DuPont Microcircuit Materials recently exhibited its broad and growing portfolio of specialized thick film compositions for a wide variety of electronic applications in the photovoltaic, display, automotive, biomedical, industrial, military, and telecommunications markets, at the 43rd International Symposium on Microelectronics Conference and Exhibition, November 2-4, 2010 at the Raleigh Convention Center in Raleigh, North Carolina, USA, at Booth #623.
David B. Miller, President, DuPont Electronics & Communications, addressed “The Critical Role of Materials in the Photovoltaic Industry” as a featured speaker at the IMAPS 2010 Global Business Council Marketing Forum on November 3, 2010.
Mr. Miller provided an overview of the PV market, noted industry investment, and presented on the relevance of materials in achieving grid parity. He focused on energy conversion efficiency, system lifetime, and overall system cost. David also touched on both manufacturing and public policy factors that impact PV as a sustainable energy solution.
DuPont featured two key technical presentations:
Investigation of Silver Migration Impacts on Microwave Systems Fabricated on LTCC Substrate Under High-Power RF Drive and High Temperature and Humidity Conditions. Authors: Deepukumar Nair, K. M. Nair, Ken Souders, Michael Smith, Mark McCombs, James Parisi, Tim Mobley, and Bradley Thrasher.
The demand for a cost effective LTCC system has led to increasing use of silver based thick film conductors for inner layers of RF modules. If silver is used in a properly designed LTCC system on inner layers, the LTCC dielectric forms a hermetic seal around the silver circuit pattern, which leads to a highly reliable circuit and a low cost solution. A perception in the industry is that silver cannot be reliable to use due to a migration of silver through the glass-ceramic matrix. If silver is exposed to certain environmental conditions, dendrites can grow and cause shorting between two traces, if placed close enough, and also cause impedance changes in RF lines or shorting of interconnects. This paper describes the results of investigation to characterize and quantify the impact of silver migration on real-life microwave systems fabricated on LTCC. A buried filter was chosen from an actual production design in a high-reliability application, and was tested at 15W of continuous RF power at 1.5GHz under 85°C/85% relative humidity. Previous work1 has been done at DC, which shows that silver can be reliable for DC solutions, and has been used in high volume automotive applications for the past 10 years. Designers were not convinced that the successful work performed at DC would be indicative for high power RF applications, so a test method needed to be development and designs needed to be tested to prove that silver is a viable and cost effect solution.
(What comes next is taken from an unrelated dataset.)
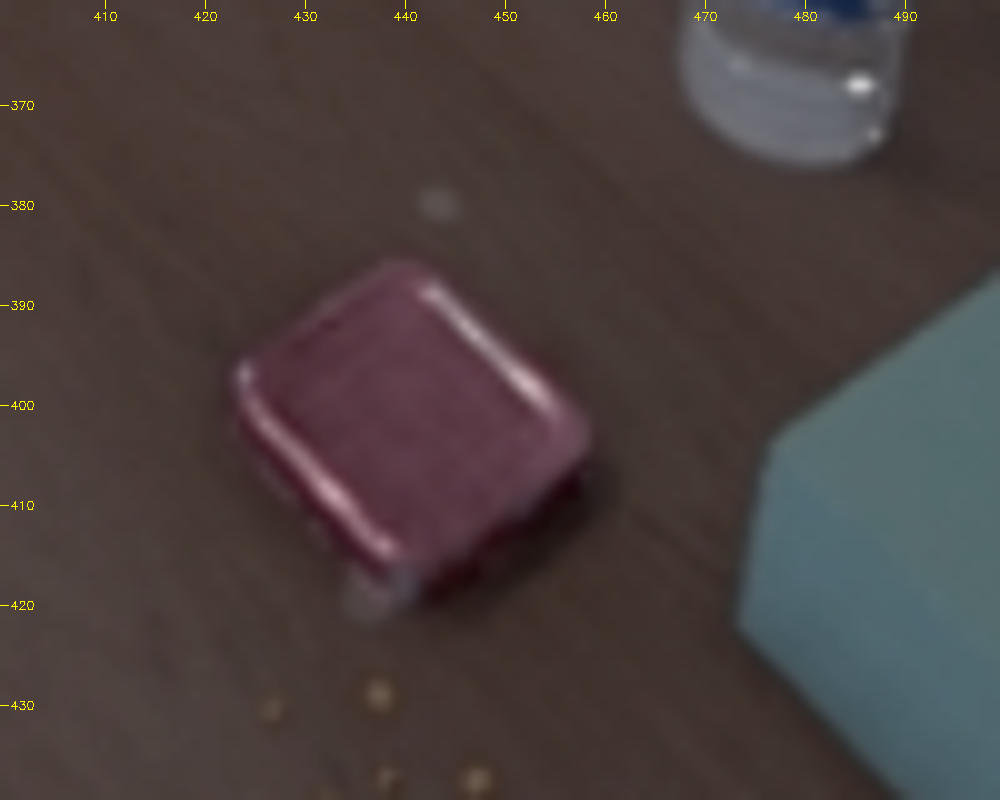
The test conditions chosen were meant to represent actual circuit usage, plus some amount of margin. Also, a difference from this paper from previous papers, which are used by proponents of silver2, is that we are not forcing the silver to migrate, but rather elevating that actual circuit conditions and holding for 1000 hrs. Forced silver migration failure on a typical non-LTCC thick film circuit is used for comparison purposes.
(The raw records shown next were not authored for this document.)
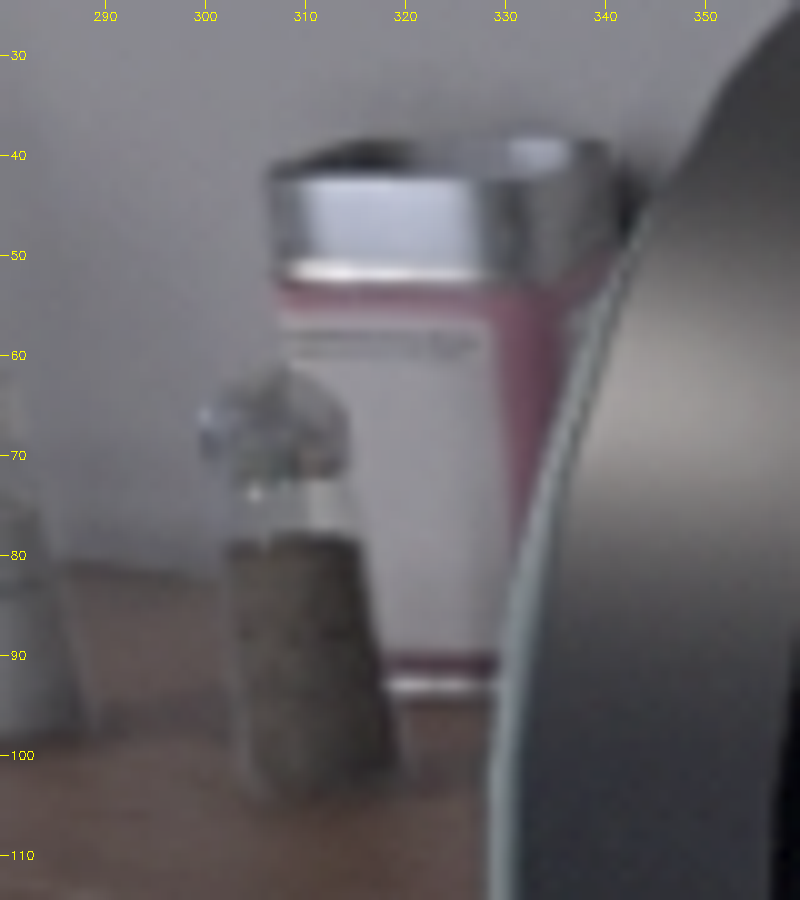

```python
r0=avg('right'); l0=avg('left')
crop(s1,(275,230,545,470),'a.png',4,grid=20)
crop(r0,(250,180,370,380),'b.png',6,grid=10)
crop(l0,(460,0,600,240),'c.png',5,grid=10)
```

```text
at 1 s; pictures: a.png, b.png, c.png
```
New Mixed Metal Transition Via-Fill Conductors for Cost Effective DuPont GreenTape™ 951 & 9K7 LTCC Circuits Authors: K. M. Nair, M.F. McCombs, K.E. Souders, S. E. Gordon
LTCC (Low Temperature Co-fired Ceramic) technology provides an option for circuit designers that combines the benefits of HTCC and thick film technologies and is the technology of choice for many complex automotive, consumer, and military applications. For demanding and high reliability applications, LTCC circuits containing gold conductors for all ground planes, signal traces, and via fills are common. With the rise in gold cost from $400/TO in 2005 to a recent peak of over $1,200/TO in 2009, OEMs and circuit designers are forced to seek lower cost alternatives to all gold LTCC structures. The use of all silver conductors raises questions of reliability, especially for the external silver layers, and wire-bonding to silver is not possible.
The traditional method employed to address cost and reliability has been the use of mixed metallurgies, rather than using gold throughout the LTCC module. Silver based conductors for signal and ground are used internally, with gold conductors for wire bonding, brazing, or soldering on the external surfaces. Today there are two primary options to achieve this type of structure: 1) Ni/Au plating the top silver surface; or 2) Use of precious metal based transition via fill compositions that interconnect the silver to the gold conductors.
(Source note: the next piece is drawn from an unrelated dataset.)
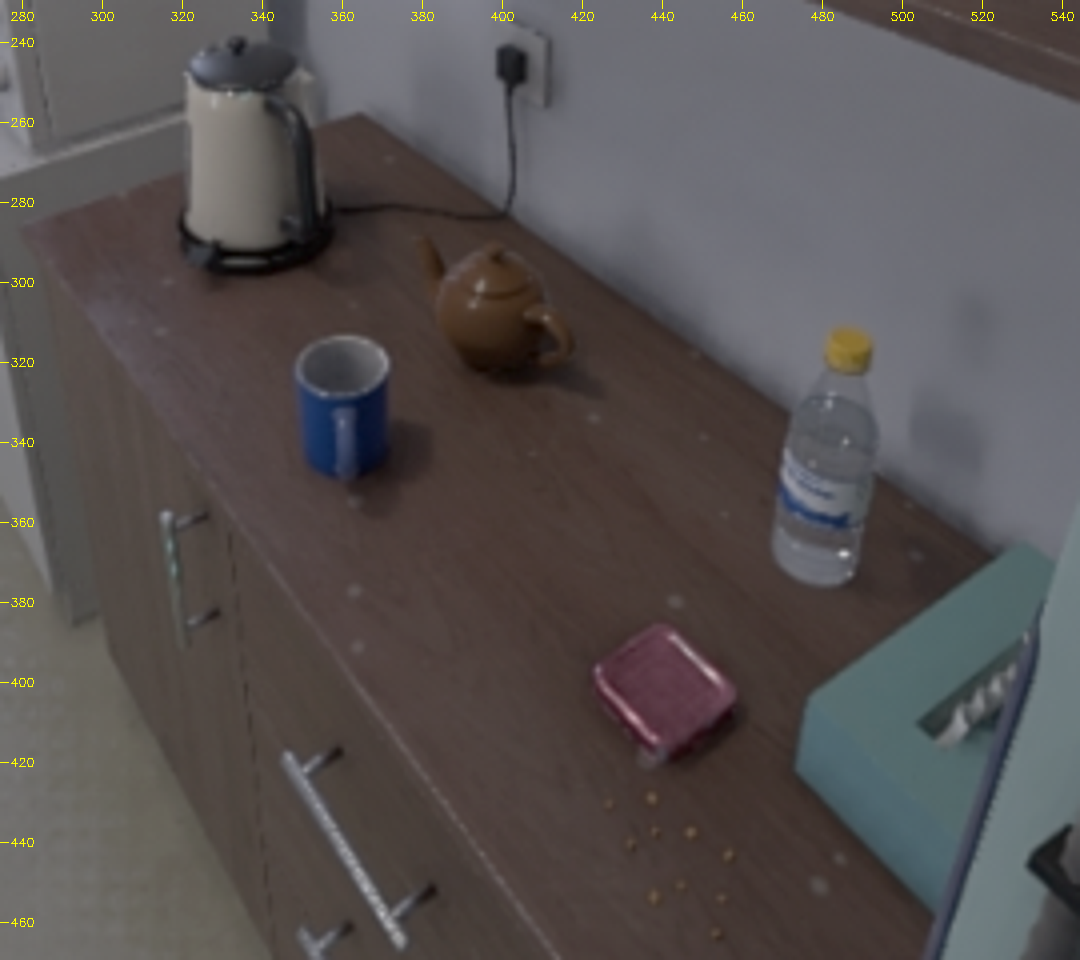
Traditional LTCC transition via fills compositions have consisted of Pd/Ag or Pd/Pt/Ag mixtures. However, such systems may be disposed to certain phenomena at the surface interface(s) between dissimilar metals. For example, the Kirkendall Effect has been found in various alloy systems and can impact the bonding between different materials. In particular, it has been studied and is used to describe voids that are produced in the boundary region at a bonding interface especially during high temperature processes such as metallic powder sintering.
This paper introduces two new mixed metal via-fill conductors that are compatible with the DuPont GreenTape™ 951 and 9K7 LTCC systems. Reliability and refire stability are described in detail.